Sur les frais de l'instance :
6. Les dispositions de l'article L. 761-1 du code de justice administrative et de l'article 37 de la loi du 10 juillet 1991 font obstacle à ce que la somme demandée au titre des frais exposés et non compris dans les dépens soit mise à la charge de l'Etat qui n'a pas la qualité de partie perdante dans la présente instance.
DÉCIDE :
Article 1er : La requête présentée par M. A est rejetée.
Article 2 : Le présent jugement sera notifié à M. B A et au garde des sceaux, ministre de la justice.
Copie en sera adressée au directeur du centre de détention de Toul.

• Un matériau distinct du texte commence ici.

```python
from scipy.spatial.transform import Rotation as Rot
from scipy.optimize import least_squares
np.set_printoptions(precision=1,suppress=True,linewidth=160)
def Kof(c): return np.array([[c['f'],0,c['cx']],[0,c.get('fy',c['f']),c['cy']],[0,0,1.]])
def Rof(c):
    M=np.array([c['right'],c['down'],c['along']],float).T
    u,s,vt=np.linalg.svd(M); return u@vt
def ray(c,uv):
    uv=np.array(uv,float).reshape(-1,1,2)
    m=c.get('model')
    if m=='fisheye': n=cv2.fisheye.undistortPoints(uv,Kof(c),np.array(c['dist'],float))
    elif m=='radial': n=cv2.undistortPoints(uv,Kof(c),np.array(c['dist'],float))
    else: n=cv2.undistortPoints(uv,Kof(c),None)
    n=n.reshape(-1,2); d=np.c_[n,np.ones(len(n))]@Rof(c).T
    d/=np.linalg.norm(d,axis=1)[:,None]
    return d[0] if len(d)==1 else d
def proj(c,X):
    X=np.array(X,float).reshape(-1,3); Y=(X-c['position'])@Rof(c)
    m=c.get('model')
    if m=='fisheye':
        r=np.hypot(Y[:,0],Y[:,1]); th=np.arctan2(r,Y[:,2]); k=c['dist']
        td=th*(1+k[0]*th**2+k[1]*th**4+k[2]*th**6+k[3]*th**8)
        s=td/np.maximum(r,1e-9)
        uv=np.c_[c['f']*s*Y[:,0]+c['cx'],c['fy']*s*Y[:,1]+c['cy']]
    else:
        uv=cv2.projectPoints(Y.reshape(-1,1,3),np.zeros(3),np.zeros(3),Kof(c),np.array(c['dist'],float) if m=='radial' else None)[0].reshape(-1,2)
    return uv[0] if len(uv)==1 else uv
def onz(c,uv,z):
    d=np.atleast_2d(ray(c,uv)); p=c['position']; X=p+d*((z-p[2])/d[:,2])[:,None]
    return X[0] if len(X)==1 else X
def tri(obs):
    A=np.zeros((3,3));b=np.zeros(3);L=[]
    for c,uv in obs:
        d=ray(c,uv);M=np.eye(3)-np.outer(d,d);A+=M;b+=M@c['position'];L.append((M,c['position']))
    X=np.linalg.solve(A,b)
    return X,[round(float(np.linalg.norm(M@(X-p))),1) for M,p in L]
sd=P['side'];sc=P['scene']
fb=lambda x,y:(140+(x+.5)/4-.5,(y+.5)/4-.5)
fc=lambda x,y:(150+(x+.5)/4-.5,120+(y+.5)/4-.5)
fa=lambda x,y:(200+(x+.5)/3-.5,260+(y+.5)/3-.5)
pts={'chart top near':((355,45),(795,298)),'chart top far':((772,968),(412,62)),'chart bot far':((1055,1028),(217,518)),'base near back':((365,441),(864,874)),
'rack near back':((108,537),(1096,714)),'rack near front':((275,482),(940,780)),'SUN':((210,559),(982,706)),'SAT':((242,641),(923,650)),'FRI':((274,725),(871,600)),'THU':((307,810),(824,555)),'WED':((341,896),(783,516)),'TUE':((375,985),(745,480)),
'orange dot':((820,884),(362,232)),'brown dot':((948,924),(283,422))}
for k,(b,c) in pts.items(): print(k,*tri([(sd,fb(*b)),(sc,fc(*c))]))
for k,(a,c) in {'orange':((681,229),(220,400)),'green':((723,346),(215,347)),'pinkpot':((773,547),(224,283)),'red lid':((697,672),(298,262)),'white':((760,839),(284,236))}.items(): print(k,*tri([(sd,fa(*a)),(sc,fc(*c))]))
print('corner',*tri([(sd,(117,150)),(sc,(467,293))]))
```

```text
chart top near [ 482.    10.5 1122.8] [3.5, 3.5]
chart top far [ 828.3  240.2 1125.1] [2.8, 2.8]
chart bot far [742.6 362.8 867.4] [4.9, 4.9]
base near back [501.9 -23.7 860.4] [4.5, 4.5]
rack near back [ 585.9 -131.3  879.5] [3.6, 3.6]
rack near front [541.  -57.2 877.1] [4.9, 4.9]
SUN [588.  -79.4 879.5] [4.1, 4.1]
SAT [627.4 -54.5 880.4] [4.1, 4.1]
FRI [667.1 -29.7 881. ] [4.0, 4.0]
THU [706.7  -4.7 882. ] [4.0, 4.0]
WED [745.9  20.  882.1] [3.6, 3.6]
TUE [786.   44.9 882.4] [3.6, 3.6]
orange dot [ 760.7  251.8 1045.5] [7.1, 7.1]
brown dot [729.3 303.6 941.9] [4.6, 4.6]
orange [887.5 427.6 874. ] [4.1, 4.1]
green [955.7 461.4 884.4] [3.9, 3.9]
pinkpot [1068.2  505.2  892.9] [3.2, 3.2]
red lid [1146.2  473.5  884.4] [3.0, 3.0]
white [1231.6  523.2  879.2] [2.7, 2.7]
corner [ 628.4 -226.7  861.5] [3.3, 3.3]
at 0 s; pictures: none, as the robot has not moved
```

Délibéré après l'audience du 8 décembre 2022, à laquelle siégeaient :
- M. Di Candia, président,
- Mme Cabecas, conseillère,
- Mme Fabas, conseillère.
Rendu public par mise à disposition au greffe, le 29 décembre 2022.
Le rapporteur,
L. CLe président,
O. Di Candia
La greffière,
L. BourgerLa République mande et ordonne au garde des sceaux, ministre de la justice en ce qui le concerne ou à tous commissaires de justice à ce requis en ce qui concerne les voies de droit commun contre les parties privées, de pourvoir à l'exécution de la présente décision.